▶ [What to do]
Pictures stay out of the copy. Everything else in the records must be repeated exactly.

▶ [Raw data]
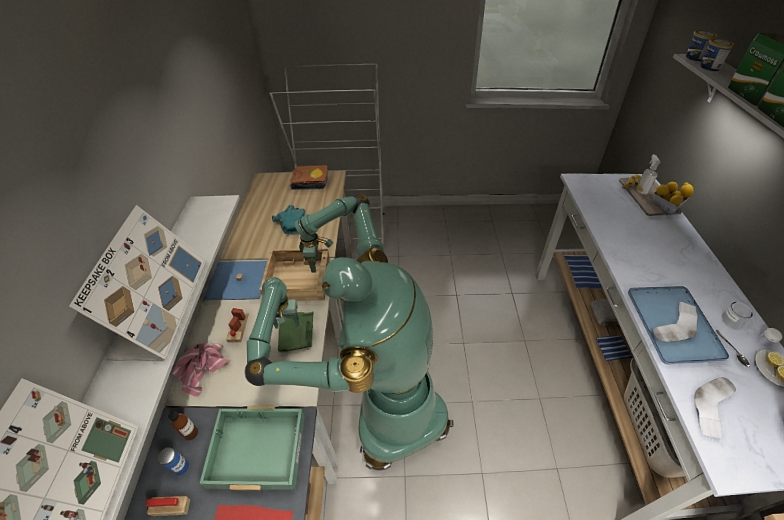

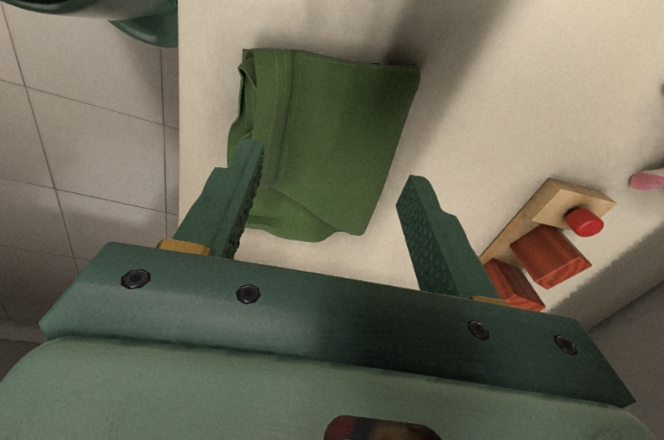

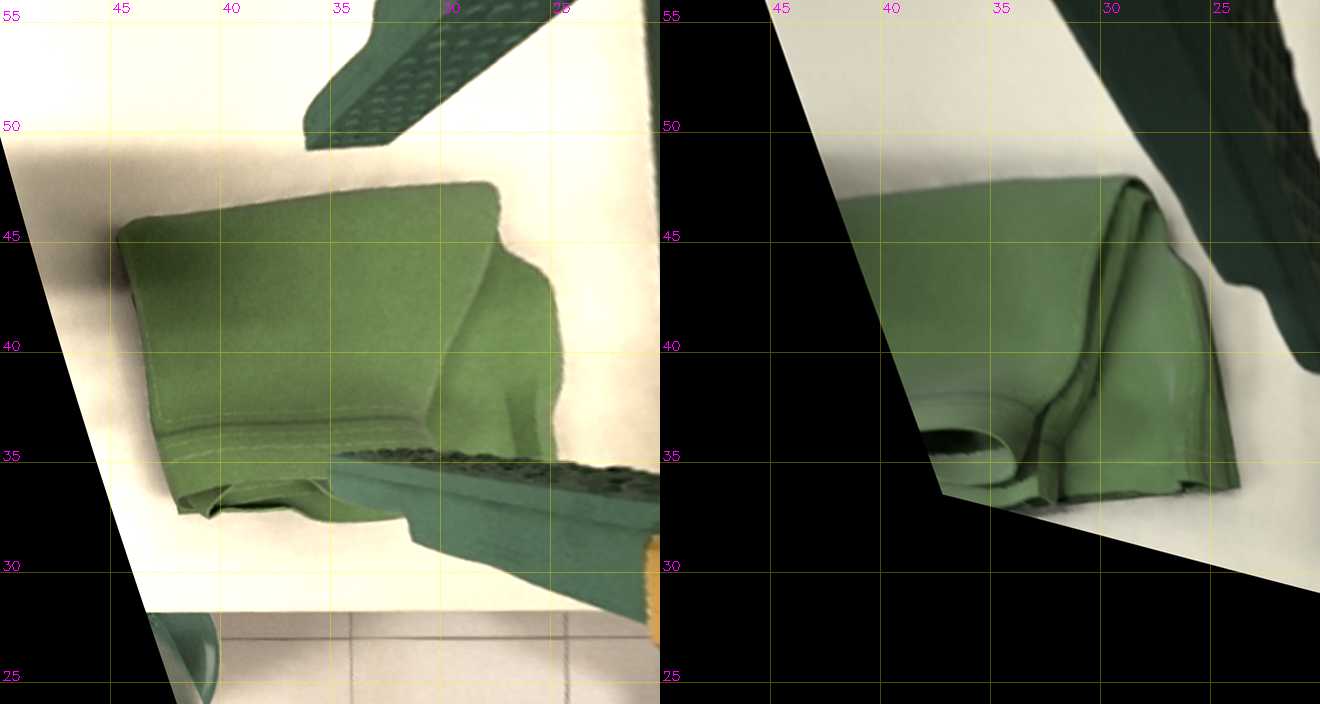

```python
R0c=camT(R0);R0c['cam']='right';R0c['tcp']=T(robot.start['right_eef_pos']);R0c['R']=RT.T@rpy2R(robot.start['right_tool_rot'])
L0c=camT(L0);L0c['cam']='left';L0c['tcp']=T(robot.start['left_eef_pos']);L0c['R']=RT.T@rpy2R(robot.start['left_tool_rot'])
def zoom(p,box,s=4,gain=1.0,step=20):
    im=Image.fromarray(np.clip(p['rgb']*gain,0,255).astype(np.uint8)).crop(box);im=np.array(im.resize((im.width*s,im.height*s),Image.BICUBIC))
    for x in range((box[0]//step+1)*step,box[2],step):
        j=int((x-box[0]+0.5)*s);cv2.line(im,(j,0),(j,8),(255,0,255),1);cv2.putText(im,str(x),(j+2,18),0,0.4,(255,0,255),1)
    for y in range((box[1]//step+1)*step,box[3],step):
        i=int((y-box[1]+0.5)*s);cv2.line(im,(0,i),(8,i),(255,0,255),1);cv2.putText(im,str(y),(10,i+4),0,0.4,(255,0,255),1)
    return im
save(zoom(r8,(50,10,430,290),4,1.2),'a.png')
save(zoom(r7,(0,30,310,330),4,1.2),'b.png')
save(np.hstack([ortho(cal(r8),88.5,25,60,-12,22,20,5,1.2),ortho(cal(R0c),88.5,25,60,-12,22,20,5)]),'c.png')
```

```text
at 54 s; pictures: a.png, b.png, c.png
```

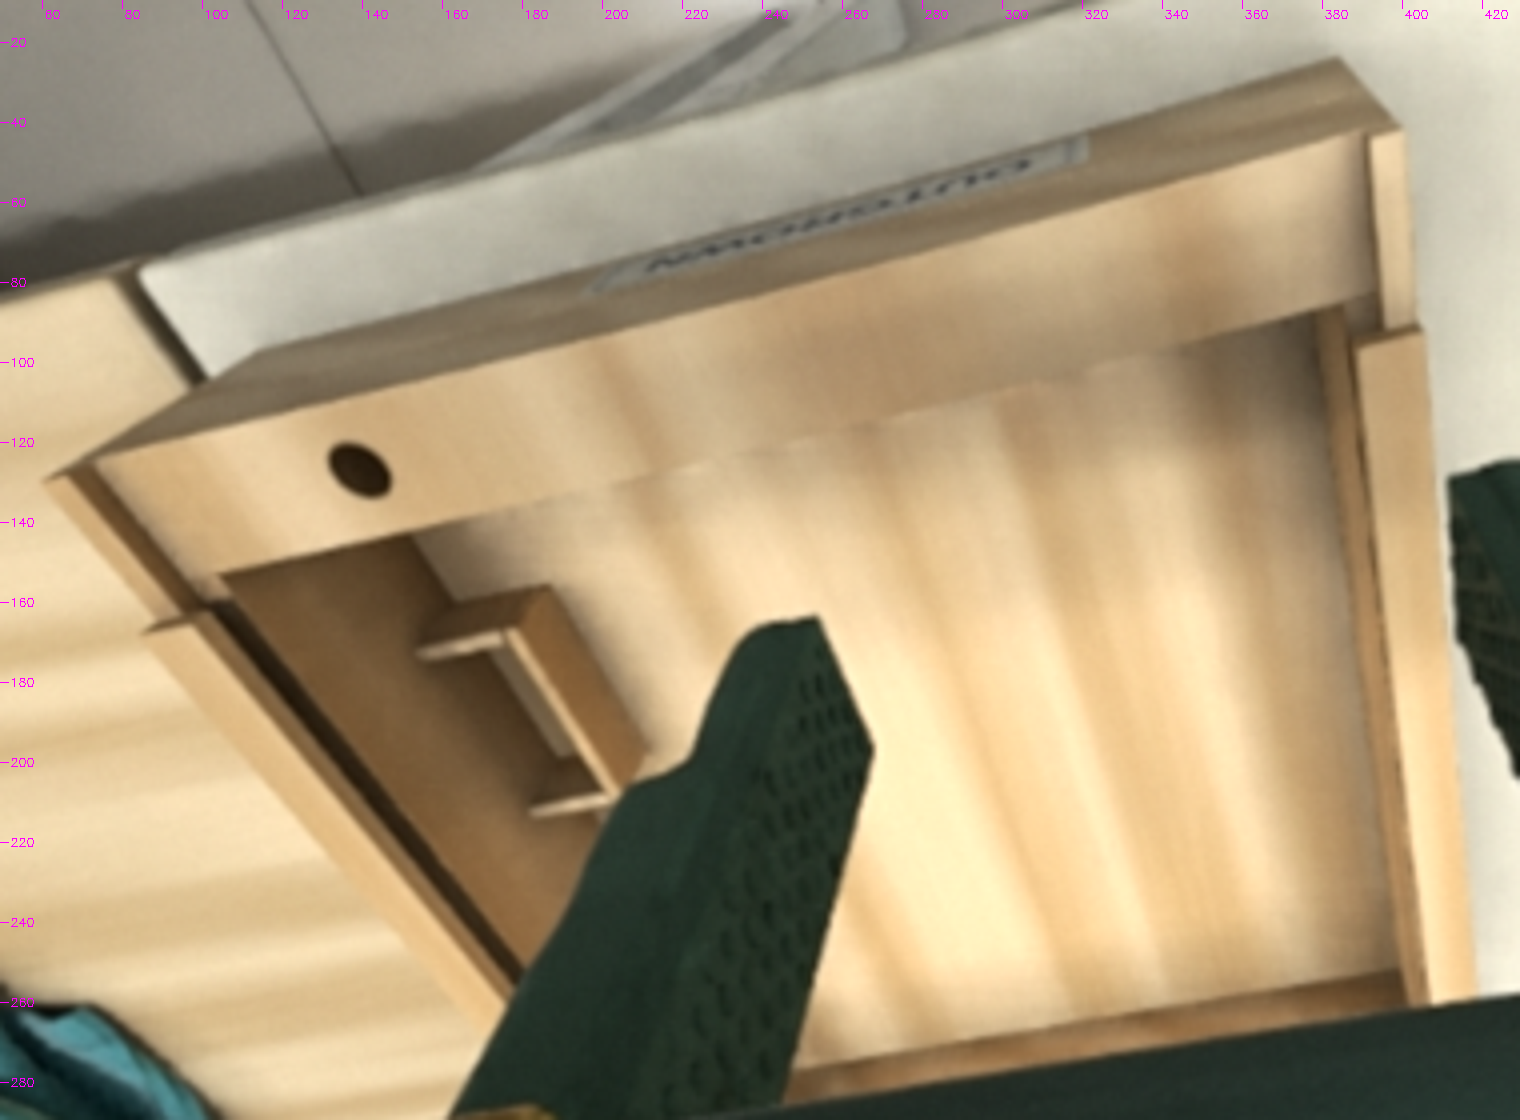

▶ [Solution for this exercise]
```python
R0c=camT(R0);R0c['cam']='right';R0c['tcp']=T(robot.start['right_eef_pos']);R0c['R']=RT.T@rpy2R(robot.start['right_tool_rot'])
L0c=camT(L0);L0c['cam']='left';L0c['tcp']=T(robot.start['left_eef_pos']);L0c['R']=RT.T@rpy2R(robot.start['left_tool_rot'])
def zoom(p,box,s=4,gain=1.0,step=20):
    im=Image.fromarray(np.clip(p['rgb']*gain,0,255).astype(np.uint8)).crop(box);im=np.array(im.resize((im.width*s,im.height*s),Image.BICUBIC))
    for x in range((box[0]//step+1)*step,box[2],step):
        j=int((x-box[0]+0.5)*s);cv2.line(im,(j,0),(j,8),(255,0,255),1);cv2.putText(im,str(x),(j+2,18),0,0.4,(255,0,255),1)
    for y in range((box[1]//step+1)*step,box[3],step):
        i=int((y-box[1]+0.5)*s);cv2.line(im,(0,i),(8,i),(255,0,255),1);cv2.putText(im,str(y),(10,i+4),0,0.4,(255,0,255),1)
    return im
save(zoom(r8,(50,10,430,290),4,1.2),'a.png')
save(zoom(r7,(0,30,310,330),4,1.2),'b.png')
save(np.hstack([ortho(cal(r8),88.5,25,60,-12,22,20,5,1.2),ortho(cal(R0c),88.5,25,60,-12,22,20,5)]),'c.png')
```

```text
at 54 s; pictures: a.png, b.png, c.png
```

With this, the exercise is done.